Cette erreur de droit consiste en nous opposer un déficit démocratique dans le fonctionnement de notre association, alors que cette notion ne figure, littéralement, ni dans l’article L 1114-1 du code de la santé publique qui organise la représentation des usagers dans le système de santé, ni dans l’article R 1114-4 du décret du 31 mars 2005 qui, de son côté, ne fait que mentionner que les associations agréées doivent présenter des garanties suffisantes au regard du respect des libertés individuelles. Or, on ne saurait valablement nous opposer un motif de rejet qui nous cause grief qui ne soit pas expressément visé dans les textes qu’on nous oppose. Ce n’est pas de notre fait si l’article R 1114-4 du décret du 31 mars 2005 n’est pas libellé comme l’entendent l’Agence régionale de santé francilienne et la Commission nationale d’agrément de la DGS, et s’il n’y figure pas, textuellement, que le déficit démocratique dans le fonctionnement d’une association d’usagers est, en soi, un motif de rejet d’une demande d’agrément formulée par une association d’usagers. Cela même s’il n’est nullement établi ni même invoqué ( ! ) - ce qui est le cas en l’espèce - que cette association mette en péril les libertés individuelles dans son espace propre.
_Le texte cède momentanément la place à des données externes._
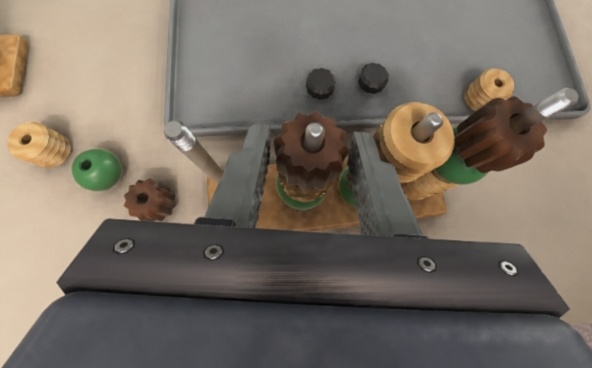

Qu’on nous oppose un motif de rejet qui figure effectivement dans les textes, et non un motif pour lequel, afin de le rattacher aux textes en vigueur, on doit se livrer à toute une gymnastique qui n’est, juridiquement comme dans les faits, pas évidente, sauf à dire que l’administration peut choisir quelle association elle agréé et quelle association elle n’agrée pas, de sorte à n’avoir comme interlocuteurs que des représentants d’associations d’usagers aux ordres, en vue de mettre en œuvre la politique de santé publique qu’elle entend mener.

Il y a là, me semble-t-il, des motifs suffisants pour argumenter en cause d’appel devant la Cour administrative d’appel de Paris contre ce jugement du tribunal administratif de Paris qui d’ailleurs est en cohérence avec les conclusions du rapporteur public lues à notre audience du 1er juillet dernier.
 

Pouvez-vous par ailleurs demander au rapporteur public, M. Jauffret, une copie de ces conclusions lues à cette audience du 1er juillet dernier ?
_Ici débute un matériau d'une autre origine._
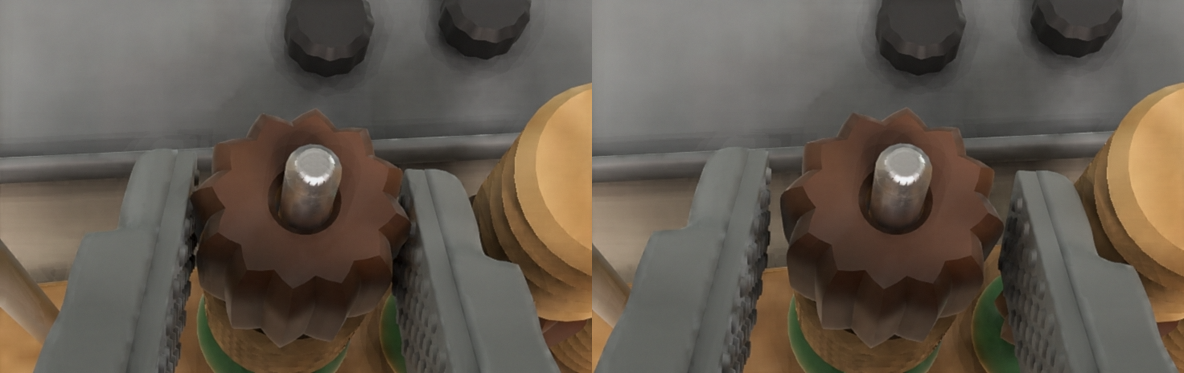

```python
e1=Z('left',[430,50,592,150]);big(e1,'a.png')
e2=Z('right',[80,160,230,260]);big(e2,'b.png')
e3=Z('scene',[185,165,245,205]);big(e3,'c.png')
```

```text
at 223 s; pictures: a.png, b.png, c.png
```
Veuillez croire, cher maître, en mes bien dévouées salutations.
 

Pièces jointes à ce mail :

— Décision du CRPA de saisir la Cour administrative d’appel de Paris, faite ce même jour.
— Compte rendu de l’audience du 1er juillet 2015, rédigé le 2 juillet 2015.
— Jugement de débouté du Tribunal administratif de Paris du 15 juillet 2015, aff. CRPA C/ ARS d’Île-de-France.
— Article à paraître dans Les cahiers de santé publique et de protection sociale (Fondation Gabriel Péri), sur la représentation des usagers en psychiatrie.